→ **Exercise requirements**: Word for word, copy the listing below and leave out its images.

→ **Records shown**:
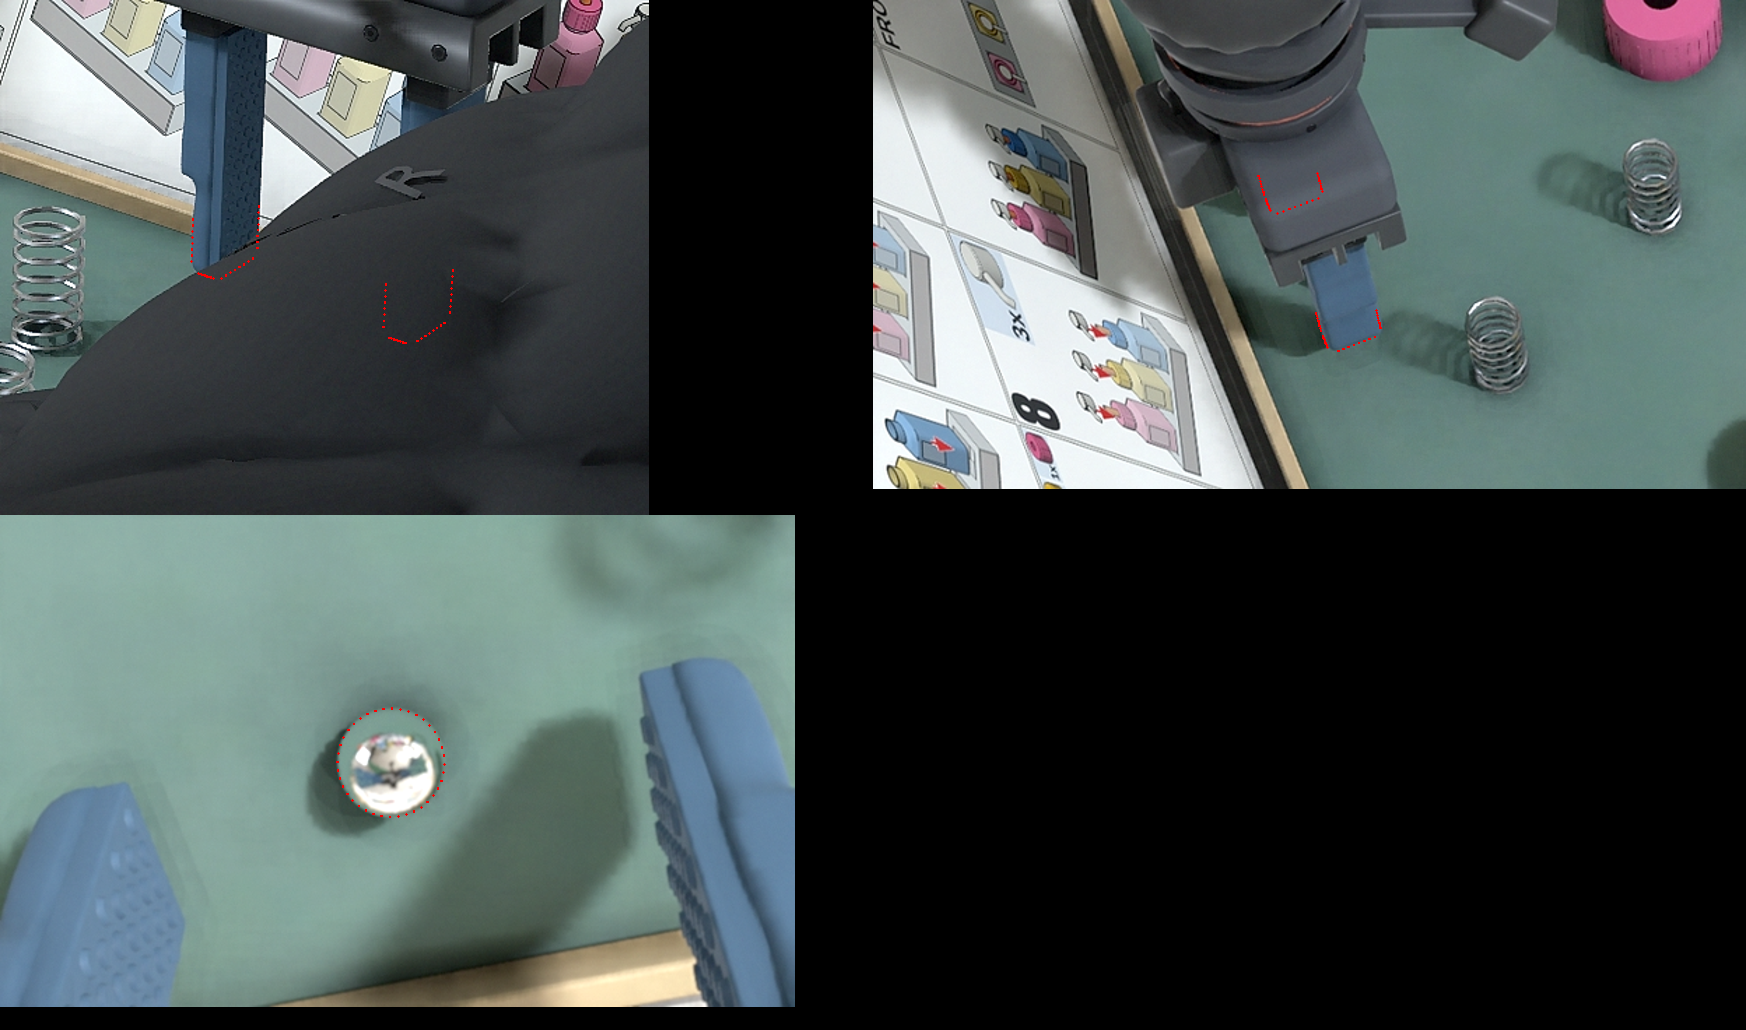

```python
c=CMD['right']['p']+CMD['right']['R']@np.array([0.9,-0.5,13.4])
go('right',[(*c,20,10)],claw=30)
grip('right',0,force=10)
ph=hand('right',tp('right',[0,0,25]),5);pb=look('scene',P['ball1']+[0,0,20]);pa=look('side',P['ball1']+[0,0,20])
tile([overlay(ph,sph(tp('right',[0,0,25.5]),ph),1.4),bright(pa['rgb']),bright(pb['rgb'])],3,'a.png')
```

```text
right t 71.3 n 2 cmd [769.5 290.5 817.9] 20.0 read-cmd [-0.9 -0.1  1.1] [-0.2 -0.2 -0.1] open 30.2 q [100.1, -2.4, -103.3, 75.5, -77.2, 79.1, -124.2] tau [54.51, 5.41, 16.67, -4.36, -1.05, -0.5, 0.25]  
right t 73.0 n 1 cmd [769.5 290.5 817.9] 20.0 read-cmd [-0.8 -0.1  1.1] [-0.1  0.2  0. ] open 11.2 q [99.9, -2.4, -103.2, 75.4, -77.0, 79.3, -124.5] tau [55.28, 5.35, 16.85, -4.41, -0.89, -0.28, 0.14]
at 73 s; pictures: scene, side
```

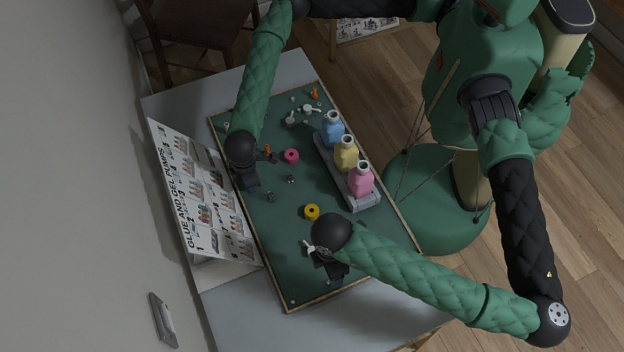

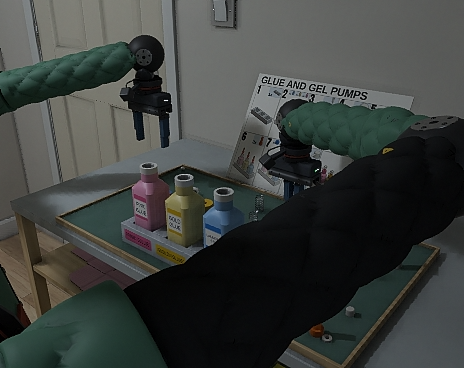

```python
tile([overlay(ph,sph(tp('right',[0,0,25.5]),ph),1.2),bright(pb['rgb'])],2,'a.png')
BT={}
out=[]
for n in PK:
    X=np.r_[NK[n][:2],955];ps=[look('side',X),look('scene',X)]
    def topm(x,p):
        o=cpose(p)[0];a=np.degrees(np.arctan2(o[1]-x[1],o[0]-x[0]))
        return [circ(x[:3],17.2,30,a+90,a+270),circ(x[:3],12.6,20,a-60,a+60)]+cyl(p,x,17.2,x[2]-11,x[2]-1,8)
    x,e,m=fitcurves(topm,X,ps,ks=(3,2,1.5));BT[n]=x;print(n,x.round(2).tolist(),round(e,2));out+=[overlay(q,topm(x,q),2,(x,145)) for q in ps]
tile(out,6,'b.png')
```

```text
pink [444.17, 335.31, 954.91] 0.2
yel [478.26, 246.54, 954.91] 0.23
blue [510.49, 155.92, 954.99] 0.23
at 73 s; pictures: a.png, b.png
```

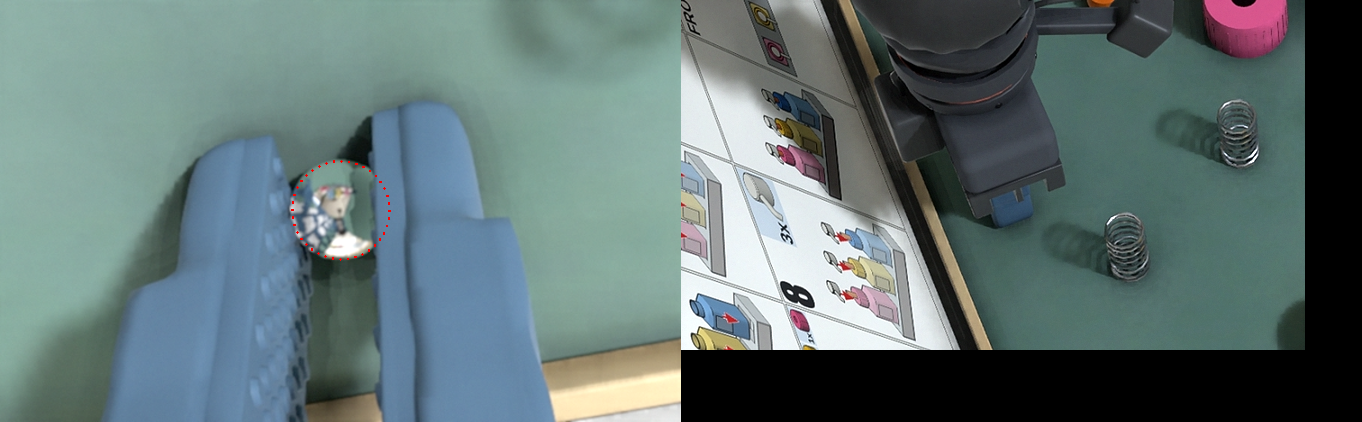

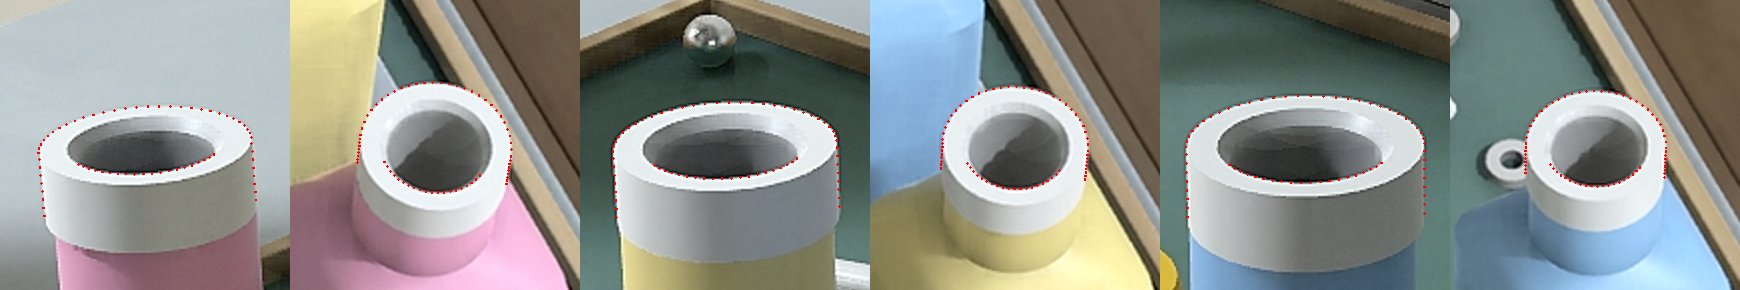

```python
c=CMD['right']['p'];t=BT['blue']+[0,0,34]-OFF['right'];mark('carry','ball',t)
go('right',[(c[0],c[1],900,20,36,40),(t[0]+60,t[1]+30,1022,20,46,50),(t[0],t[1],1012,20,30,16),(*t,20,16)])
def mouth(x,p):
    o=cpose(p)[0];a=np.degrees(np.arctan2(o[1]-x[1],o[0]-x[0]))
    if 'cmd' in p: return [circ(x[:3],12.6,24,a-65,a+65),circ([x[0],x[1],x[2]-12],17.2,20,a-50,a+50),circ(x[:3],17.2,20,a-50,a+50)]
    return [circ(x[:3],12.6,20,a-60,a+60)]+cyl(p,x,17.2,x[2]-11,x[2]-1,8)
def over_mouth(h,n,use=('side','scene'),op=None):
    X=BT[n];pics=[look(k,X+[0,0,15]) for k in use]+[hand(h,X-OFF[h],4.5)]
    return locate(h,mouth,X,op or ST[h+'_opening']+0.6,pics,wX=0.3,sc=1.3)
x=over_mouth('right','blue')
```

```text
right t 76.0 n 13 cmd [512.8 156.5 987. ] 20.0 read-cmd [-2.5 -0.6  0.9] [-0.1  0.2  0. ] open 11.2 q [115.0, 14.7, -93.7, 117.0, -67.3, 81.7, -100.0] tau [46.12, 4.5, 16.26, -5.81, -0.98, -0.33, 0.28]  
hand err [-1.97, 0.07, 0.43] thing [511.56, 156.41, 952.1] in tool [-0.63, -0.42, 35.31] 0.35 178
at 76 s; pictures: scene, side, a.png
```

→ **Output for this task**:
```python
c=CMD['right']['p']+CMD['right']['R']@np.array([0.9,-0.5,13.4])
go('right',[(*c,20,10)],claw=30)
grip('right',0,force=10)
ph=hand('right',tp('right',[0,0,25]),5);pb=look('scene',P['ball1']+[0,0,20]);pa=look('side',P['ball1']+[0,0,20])
tile([overlay(ph,sph(tp('right',[0,0,25.5]),ph),1.4),bright(pa['rgb']),bright(pb['rgb'])],3,'a.png')
```

```text
right t 71.3 n 2 cmd [769.5 290.5 817.9] 20.0 read-cmd [-0.9 -0.1  1.1] [-0.2 -0.2 -0.1] open 30.2 q [100.1, -2.4, -103.3, 75.5, -77.2, 79.1, -124.2] tau [54.51, 5.41, 16.67, -4.36, -1.05, -0.5, 0.25]  
right t 73.0 n 1 cmd [769.5 290.5 817.9] 20.0 read-cmd [-0.8 -0.1  1.1] [-0.1  0.2  0. ] open 11.2 q [99.9, -2.4, -103.2, 75.4, -77.0, 79.3, -124.5] tau [55.28, 5.35, 16.85, -4.41, -0.89, -0.28, 0.14]
at 73 s; pictures: scene, side
```



```python
tile([overlay(ph,sph(tp('right',[0,0,25.5]),ph),1.2),bright(pb['rgb'])],2,'a.png')
BT={}
out=[]
for n in PK:
    X=np.r_[NK[n][:2],955];ps=[look('side',X),look('scene',X)]
    def topm(x,p):
        o=cpose(p)[0];a=np.degrees(np.arctan2(o[1]-x[1],o[0]-x[0]))
        return [circ(x[:3],17.2,30,a+90,a+270),circ(x[:3],12.6,20,a-60,a+60)]+cyl(p,x,17.2,x[2]-11,x[2]-1,8)
    x,e,m=fitcurves(topm,X,ps,ks=(3,2,1.5));BT[n]=x;print(n,x.round(2).tolist(),round(e,2));out+=[overlay(q,topm(x,q),2,(x,145)) for q in ps]
tile(out,6,'b.png')
```

```text
pink [444.17, 335.31, 954.91] 0.2
yel [478.26, 246.54, 954.91] 0.23
blue [510.49, 155.92, 954.99] 0.23
at 73 s; pictures: a.png, b.png
```



```python
c=CMD['right']['p'];t=BT['blue']+[0,0,34]-OFF['right'];mark('carry','ball',t)
go('right',[(c[0],c[1],900,20,36,40),(t[0]+60,t[1]+30,1022,20,46,50),(t[0],t[1],1012,20,30,16),(*t,20,16)])
def mouth(x,p):
    o=cpose(p)[0];a=np.degrees(np.arctan2(o[1]-x[1],o[0]-x[0]))
    if 'cmd' in p: return [circ(x[:3],12.6,24,a-65,a+65),circ([x[0],x[1],x[2]-12],17.2,20,a-50,a+50),circ(x[:3],17.2,20,a-50,a+50)]
    return [circ(x[:3],12.6,20,a-60,a+60)]+cyl(p,x,17.2,x[2]-11,x[2]-1,8)
def over_mouth(h,n,use=('side','scene'),op=None):
    X=BT[n];pics=[look(k,X+[0,0,15]) for k in use]+[hand(h,X-OFF[h],4.5)]
    return locate(h,mouth,X,op or ST[h+'_opening']+0.6,pics,wX=0.3,sc=1.3)
x=over_mouth('right','blue')
```

```text
right t 76.0 n 13 cmd [512.8 156.5 987. ] 20.0 read-cmd [-2.5 -0.6  0.9] [-0.1  0.2  0. ] open 11.2 q [115.0, 14.7, -93.7, 117.0, -67.3, 81.7, -100.0] tau [46.12, 4.5, 16.26, -5.81, -0.98, -0.33, 0.28]  
hand err [-1.97, 0.07, 0.43] thing [511.56, 156.41, 952.1] in tool [-0.63, -0.42, 35.31] 0.35 178
at 76 s; pictures: scene, side, a.png
```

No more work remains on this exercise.